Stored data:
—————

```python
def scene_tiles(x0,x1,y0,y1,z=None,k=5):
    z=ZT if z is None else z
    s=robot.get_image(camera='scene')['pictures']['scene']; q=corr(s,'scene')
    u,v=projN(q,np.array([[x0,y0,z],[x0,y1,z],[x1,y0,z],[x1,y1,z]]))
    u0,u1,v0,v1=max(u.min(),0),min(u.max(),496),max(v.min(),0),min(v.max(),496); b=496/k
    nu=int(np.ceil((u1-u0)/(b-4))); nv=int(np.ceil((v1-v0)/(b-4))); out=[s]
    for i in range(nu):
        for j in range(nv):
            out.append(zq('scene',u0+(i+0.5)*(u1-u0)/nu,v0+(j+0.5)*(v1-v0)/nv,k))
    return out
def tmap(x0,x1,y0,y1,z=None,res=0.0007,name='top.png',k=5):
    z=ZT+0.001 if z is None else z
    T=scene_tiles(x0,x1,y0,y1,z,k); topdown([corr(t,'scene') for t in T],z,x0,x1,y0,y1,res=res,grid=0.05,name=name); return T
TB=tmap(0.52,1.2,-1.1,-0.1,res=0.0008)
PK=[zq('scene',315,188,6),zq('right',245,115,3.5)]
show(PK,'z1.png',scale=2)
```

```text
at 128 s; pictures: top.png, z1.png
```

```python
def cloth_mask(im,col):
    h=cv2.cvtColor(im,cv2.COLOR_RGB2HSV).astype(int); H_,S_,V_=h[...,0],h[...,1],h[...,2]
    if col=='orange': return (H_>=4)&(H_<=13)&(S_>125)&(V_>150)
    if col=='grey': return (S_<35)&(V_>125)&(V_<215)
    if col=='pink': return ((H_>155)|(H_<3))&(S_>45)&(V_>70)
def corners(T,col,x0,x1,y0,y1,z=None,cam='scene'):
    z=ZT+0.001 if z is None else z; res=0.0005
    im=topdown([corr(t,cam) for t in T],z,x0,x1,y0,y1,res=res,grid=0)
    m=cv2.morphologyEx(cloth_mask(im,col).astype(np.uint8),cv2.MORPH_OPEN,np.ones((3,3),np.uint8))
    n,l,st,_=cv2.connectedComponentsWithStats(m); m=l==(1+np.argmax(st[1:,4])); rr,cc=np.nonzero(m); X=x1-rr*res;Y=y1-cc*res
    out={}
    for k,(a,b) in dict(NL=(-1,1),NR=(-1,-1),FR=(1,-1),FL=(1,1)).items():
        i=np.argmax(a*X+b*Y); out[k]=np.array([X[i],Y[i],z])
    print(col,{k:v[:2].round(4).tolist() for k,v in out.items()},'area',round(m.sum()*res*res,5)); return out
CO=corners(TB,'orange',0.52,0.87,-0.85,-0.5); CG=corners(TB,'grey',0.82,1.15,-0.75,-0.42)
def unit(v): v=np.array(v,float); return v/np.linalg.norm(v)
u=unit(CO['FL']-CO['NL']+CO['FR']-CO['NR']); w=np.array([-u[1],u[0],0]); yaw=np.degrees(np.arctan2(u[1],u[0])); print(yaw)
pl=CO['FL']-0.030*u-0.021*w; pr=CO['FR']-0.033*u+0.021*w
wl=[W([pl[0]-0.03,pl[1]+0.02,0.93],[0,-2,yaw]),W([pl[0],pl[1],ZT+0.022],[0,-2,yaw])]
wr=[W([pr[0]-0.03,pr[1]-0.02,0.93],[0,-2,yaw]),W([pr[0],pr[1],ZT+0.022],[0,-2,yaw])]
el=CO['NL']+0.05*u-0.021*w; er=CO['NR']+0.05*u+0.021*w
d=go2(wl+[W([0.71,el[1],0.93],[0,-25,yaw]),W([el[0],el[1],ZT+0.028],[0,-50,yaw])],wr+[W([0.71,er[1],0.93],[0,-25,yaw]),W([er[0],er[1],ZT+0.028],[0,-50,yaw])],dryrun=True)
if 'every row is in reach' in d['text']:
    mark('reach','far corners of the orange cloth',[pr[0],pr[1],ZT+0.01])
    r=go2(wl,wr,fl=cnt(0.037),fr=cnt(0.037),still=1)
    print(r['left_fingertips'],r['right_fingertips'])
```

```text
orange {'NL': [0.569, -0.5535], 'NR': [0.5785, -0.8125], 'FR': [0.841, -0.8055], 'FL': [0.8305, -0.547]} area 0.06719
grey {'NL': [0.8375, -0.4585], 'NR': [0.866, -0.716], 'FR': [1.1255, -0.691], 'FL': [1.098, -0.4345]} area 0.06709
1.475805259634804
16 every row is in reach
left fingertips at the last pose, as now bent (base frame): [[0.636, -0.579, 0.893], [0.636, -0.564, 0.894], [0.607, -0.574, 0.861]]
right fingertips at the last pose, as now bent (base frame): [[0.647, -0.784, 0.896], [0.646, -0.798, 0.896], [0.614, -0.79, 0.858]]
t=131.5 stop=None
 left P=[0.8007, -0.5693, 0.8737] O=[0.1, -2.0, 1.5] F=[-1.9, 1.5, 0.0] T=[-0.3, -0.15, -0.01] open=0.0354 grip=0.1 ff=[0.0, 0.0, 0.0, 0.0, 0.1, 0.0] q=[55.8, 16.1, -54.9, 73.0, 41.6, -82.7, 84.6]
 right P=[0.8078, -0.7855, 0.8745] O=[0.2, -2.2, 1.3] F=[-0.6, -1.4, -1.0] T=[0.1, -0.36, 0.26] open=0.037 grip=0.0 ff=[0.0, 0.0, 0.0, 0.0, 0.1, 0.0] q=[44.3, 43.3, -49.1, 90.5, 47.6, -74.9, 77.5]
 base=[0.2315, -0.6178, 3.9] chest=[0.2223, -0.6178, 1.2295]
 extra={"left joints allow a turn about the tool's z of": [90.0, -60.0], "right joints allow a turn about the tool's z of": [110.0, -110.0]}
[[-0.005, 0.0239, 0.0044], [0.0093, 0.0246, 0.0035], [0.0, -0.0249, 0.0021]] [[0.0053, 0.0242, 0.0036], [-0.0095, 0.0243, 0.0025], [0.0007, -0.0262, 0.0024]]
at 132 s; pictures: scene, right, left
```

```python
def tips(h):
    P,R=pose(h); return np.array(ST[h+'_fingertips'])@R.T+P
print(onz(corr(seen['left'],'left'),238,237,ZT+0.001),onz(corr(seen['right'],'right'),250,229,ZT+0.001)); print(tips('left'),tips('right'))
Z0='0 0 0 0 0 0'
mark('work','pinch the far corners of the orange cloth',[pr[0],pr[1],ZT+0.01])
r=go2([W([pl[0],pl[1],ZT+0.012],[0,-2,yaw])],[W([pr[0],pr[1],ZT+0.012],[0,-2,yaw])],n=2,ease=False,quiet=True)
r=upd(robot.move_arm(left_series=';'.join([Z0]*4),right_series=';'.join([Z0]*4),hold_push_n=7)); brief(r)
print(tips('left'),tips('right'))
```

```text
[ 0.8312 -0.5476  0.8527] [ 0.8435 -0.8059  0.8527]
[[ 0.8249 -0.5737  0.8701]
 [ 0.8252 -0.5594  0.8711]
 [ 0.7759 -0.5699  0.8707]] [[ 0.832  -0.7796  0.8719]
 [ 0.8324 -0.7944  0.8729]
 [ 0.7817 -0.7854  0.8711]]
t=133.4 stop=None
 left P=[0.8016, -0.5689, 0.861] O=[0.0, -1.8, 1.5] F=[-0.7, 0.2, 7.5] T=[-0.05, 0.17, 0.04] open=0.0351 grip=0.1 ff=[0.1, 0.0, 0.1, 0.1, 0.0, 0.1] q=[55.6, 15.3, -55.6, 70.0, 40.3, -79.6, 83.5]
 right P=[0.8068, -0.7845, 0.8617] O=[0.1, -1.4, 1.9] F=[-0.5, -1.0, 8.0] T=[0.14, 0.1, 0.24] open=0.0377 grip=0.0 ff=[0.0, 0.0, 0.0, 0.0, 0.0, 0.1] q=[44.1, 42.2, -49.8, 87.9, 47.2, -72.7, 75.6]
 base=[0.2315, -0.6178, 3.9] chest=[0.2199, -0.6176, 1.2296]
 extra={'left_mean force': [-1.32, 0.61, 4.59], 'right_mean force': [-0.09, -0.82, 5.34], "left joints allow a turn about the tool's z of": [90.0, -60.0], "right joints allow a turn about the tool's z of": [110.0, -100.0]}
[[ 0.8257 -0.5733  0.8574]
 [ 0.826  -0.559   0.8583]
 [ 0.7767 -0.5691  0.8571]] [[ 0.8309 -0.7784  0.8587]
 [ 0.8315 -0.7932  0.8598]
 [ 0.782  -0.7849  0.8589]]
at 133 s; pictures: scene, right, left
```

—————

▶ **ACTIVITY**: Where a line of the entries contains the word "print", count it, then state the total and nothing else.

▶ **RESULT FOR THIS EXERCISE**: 5